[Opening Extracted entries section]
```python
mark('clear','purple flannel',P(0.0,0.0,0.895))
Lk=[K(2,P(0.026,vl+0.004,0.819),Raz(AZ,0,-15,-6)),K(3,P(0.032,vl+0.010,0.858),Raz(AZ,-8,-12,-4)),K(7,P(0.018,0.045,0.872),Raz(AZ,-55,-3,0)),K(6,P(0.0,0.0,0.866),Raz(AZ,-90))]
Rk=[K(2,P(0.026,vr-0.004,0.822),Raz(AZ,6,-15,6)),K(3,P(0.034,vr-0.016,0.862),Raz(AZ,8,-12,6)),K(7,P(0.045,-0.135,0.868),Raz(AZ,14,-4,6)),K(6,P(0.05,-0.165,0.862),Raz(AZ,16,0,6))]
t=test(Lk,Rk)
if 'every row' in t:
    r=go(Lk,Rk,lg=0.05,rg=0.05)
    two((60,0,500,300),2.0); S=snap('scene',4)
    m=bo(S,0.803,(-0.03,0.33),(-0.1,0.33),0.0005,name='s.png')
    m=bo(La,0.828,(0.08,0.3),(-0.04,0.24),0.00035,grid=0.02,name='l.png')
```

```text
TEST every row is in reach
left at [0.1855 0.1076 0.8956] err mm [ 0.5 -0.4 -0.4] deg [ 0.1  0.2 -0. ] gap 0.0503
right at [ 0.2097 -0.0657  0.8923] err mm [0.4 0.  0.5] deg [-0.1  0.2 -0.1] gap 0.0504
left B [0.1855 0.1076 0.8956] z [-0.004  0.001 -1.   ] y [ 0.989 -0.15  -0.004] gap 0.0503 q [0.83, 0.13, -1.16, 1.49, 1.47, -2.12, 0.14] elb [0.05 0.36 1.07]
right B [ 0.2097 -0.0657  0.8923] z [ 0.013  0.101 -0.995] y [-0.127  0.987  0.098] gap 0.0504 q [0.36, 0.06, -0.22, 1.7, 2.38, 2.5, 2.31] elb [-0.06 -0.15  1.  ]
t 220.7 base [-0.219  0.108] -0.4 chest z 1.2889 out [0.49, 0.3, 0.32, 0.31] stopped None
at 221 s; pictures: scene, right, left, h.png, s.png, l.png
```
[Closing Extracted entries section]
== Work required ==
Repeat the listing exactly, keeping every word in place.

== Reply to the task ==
```python
mark('clear','purple flannel',P(0.0,0.0,0.895))
Lk=[K(2,P(0.026,vl+0.004,0.819),Raz(AZ,0,-15,-6)),K(3,P(0.032,vl+0.010,0.858),Raz(AZ,-8,-12,-4)),K(7,P(0.018,0.045,0.872),Raz(AZ,-55,-3,0)),K(6,P(0.0,0.0,0.866),Raz(AZ,-90))]
Rk=[K(2,P(0.026,vr-0.004,0.822),Raz(AZ,6,-15,6)),K(3,P(0.034,vr-0.016,0.862),Raz(AZ,8,-12,6)),K(7,P(0.045,-0.135,0.868),Raz(AZ,14,-4,6)),K(6,P(0.05,-0.165,0.862),Raz(AZ,16,0,6))]
t=test(Lk,Rk)
if 'every row' in t:
    r=go(Lk,Rk,lg=0.05,rg=0.05)
    two((60,0,500,300),2.0); S=snap('scene',4)
    m=bo(S,0.803,(-0.03,0.33),(-0.1,0.33),0.0005,name='s.png')
    m=bo(La,0.828,(0.08,0.3),(-0.04,0.24),0.00035,grid=0.02,name='l.png')
```

```text
TEST every row is in reach
left at [0.1855 0.1076 0.8956] err mm [ 0.5 -0.4 -0.4] deg [ 0.1  0.2 -0. ] gap 0.0503
right at [ 0.2097 -0.0657  0.8923] err mm [0.4 0.  0.5] deg [-0.1  0.2 -0.1] gap 0.0504
left B [0.1855 0.1076 0.8956] z [-0.004  0.001 -1.   ] y [ 0.989 -0.15  -0.004] gap 0.0503 q [0.83, 0.13, -1.16, 1.49, 1.47, -2.12, 0.14] elb [0.05 0.36 1.07]
right B [ 0.2097 -0.0657  0.8923] z [ 0.013  0.101 -0.995] y [-0.127  0.987  0.098] gap 0.0504 q [0.36, 0.06, -0.22, 1.7, 2.38, 2.5, 2.31] elb [-0.06 -0.15  1.  ]
t 220.7 base [-0.219  0.108] -0.4 chest z 1.2889 out [0.49, 0.3, 0.32, 0.31] stopped None
at 221 s; pictures: scene, right, left, h.png, s.png, l.png
```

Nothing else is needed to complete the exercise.